Yes, I can understand that very well. For you, as a design studio with a very conceptual approach, such quick jobs are perhaps less interesting. For me and my community, however, they are, because they have the mentioned lean structure and are easy to calculate. I also have no problem if they are based on an existing concept. After all, my work consists of proactively developing such experimental ideas and then offering them as a starting point. 

You gave me a beautiful quote for the back cover of Flexible Visual Systems, calling it the missing bridge between classic design and coded design. Could you elaborate on why and how the book can be that bridge?

Of course, I’d love to! You’ve developed a wonderful book that proposes an easy-to-understand method and terminology to go with it that I think has the potential to spark big changes in graphic design. Understanding systems as the basis for design is an idea that fits perfectly into a time when old norms and formats are becoming fluid and when time and space suddenly have to be included in the conception. You often talk about flexible visual identities: Today, these identities have to be designed for two-dimensional displays of any size, as well as for virtual spaces. Starting out in InDesign on a DIN format is no longer appropriate. Graphic design is an open space that enters into an osmotic connection with all peripheral areas. Putting system design at the center as a method here makes sense because it works independently of the medium. Apart from that, system theory is a foundation that is highly relevant far beyond design and has already triggered paradigm shifts in many areas.

Code is a language that can be used to describe and construct systems. Before the development of Processing, however, it was extremely time-consuming and required a lot of expertise to construct systems with programming. Processing has made this significantly easier and in the last 15 years, it has finally become understood in Europe. However, there was still a big problem: design and programming were interpreted as two completely different, almost opposite disciplines, which per se cannot understand each other. I myself worked as a web developer for a few years after my design studies and experienced how difficult communication between design and technology can be. With solutions like the FVS method and its terminology, these two fields can get very close and merge. This leads not only to better project progress but above all to completely new forms of expression.

For a couple of years, we have been in a frequent exchange of ideas about all sorts of things. It has been and still is very interesting for me to compare our different approaches, you coming from computational thinking and me from systems thinking. Where do you see the similarities and differences?

I have come to view Computational Thinking relatively critically, especially since I dealt with the topic intensively in my master’s thesis.

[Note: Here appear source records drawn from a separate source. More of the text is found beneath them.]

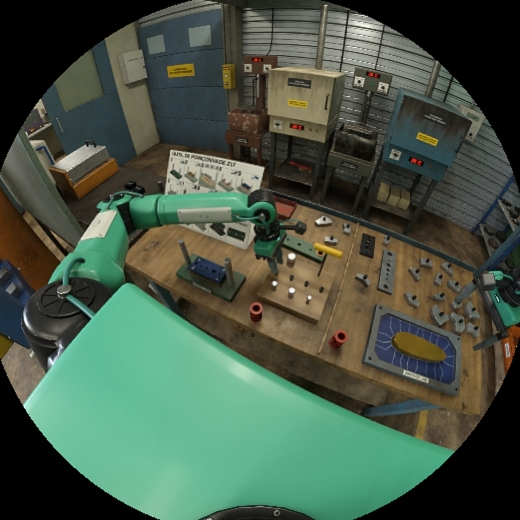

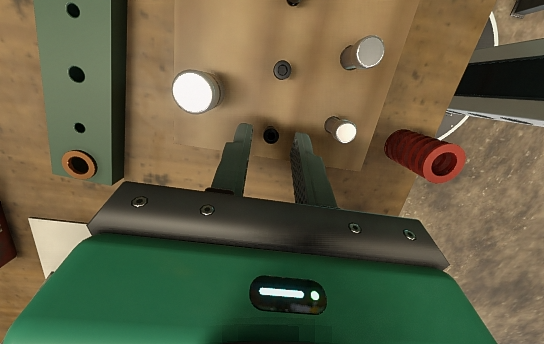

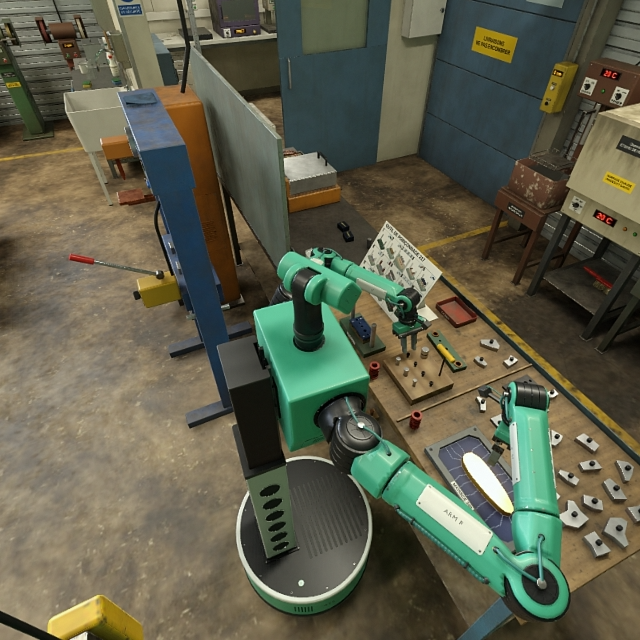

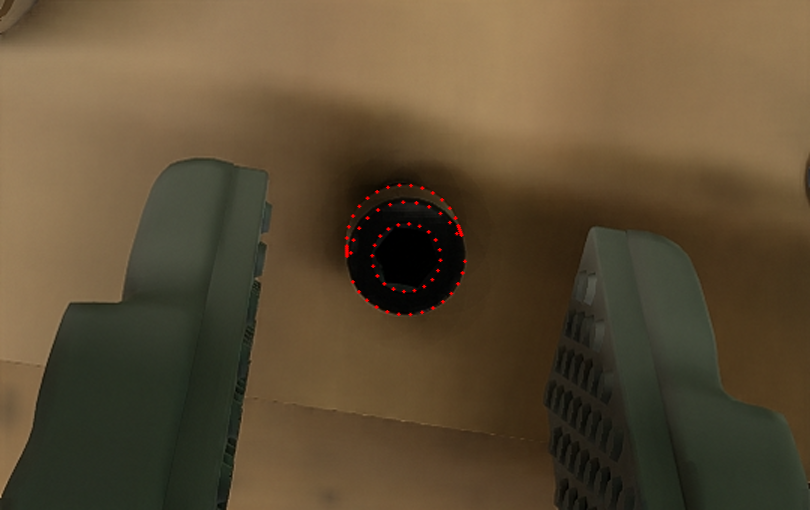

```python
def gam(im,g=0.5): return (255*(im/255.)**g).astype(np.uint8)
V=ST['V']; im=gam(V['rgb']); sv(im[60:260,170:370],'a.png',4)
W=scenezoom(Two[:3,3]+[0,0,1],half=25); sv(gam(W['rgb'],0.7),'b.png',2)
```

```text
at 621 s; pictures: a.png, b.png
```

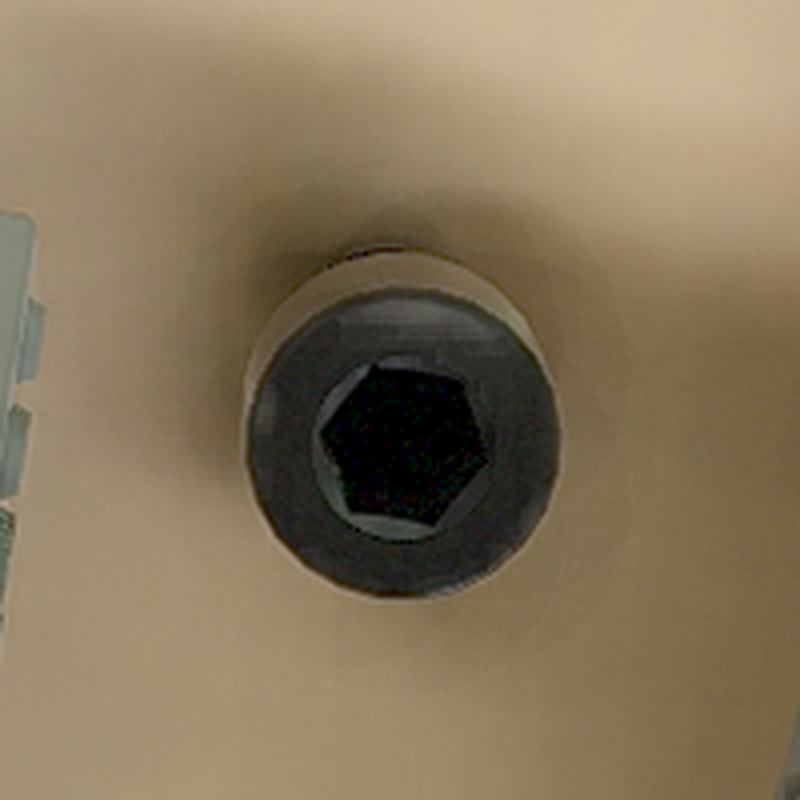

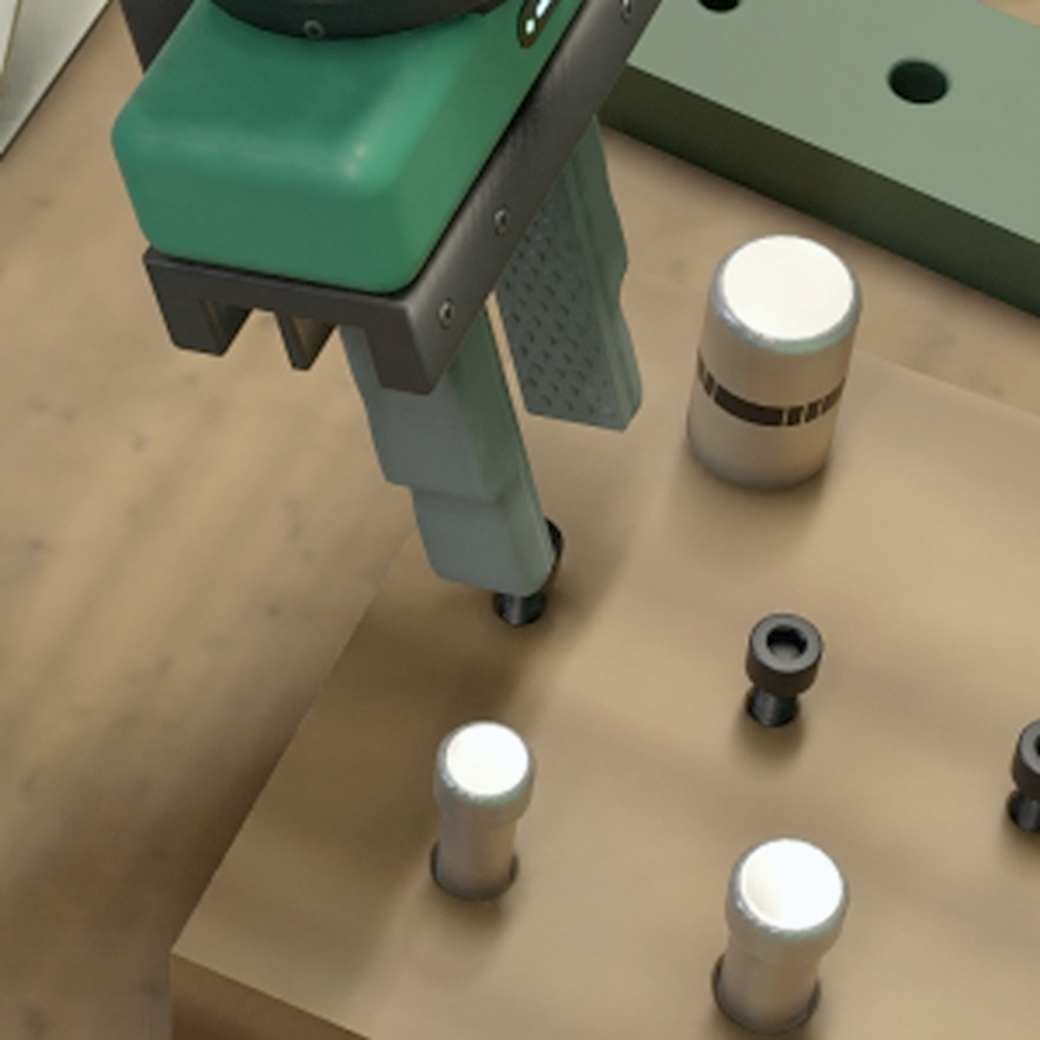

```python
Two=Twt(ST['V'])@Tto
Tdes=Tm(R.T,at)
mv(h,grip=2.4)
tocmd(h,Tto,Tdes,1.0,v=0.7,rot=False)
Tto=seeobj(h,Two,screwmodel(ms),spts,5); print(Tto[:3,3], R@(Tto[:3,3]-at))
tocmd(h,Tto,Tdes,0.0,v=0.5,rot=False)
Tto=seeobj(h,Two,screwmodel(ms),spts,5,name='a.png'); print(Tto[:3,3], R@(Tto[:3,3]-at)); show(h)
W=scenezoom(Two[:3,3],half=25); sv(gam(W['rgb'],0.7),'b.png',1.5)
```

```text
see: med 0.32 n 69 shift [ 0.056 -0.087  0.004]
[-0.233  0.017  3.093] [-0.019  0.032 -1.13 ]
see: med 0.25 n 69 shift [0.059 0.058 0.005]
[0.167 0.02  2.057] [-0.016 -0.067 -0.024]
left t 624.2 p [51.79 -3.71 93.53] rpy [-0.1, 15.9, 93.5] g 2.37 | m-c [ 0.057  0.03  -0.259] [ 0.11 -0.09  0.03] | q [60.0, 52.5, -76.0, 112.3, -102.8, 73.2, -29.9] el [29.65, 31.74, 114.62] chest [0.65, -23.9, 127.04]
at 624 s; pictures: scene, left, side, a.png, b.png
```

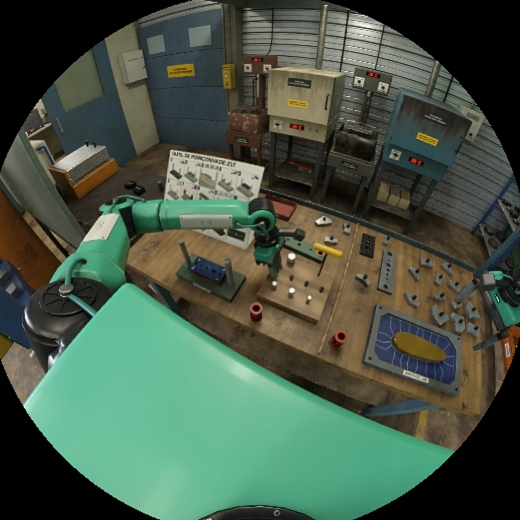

CT teaches many valuable methods and principles, but mainly on a logical-rational level. At the beginning of the interview I already mentioned that I am mainly interested in the cultural aspects and consequences of the extraterrestrial life form of the computer. Computational Thinking is for me something like a bridge, which in the end brought me to systems thinking or network thinking in the sense of James Bridle. For me, systems thinking means looking at things in relation to each other. In this context, the unmanageable complexity is a supposed hurdle that we could overcome by admitting the limits of our own thinking.

Where do you see yourself in 10 years?

In 10 years I would still like to be doing exactly what I am doing right now: meeting great people, doing research, experimenting and thinking about the world, doing my own creative work, teaching people something that I think is really valuable and bringing them together. That makes me very happy!

Thank you so much for this talk, Tim! I am really looking forward to continuing to explore how our teachings can benefit from each other.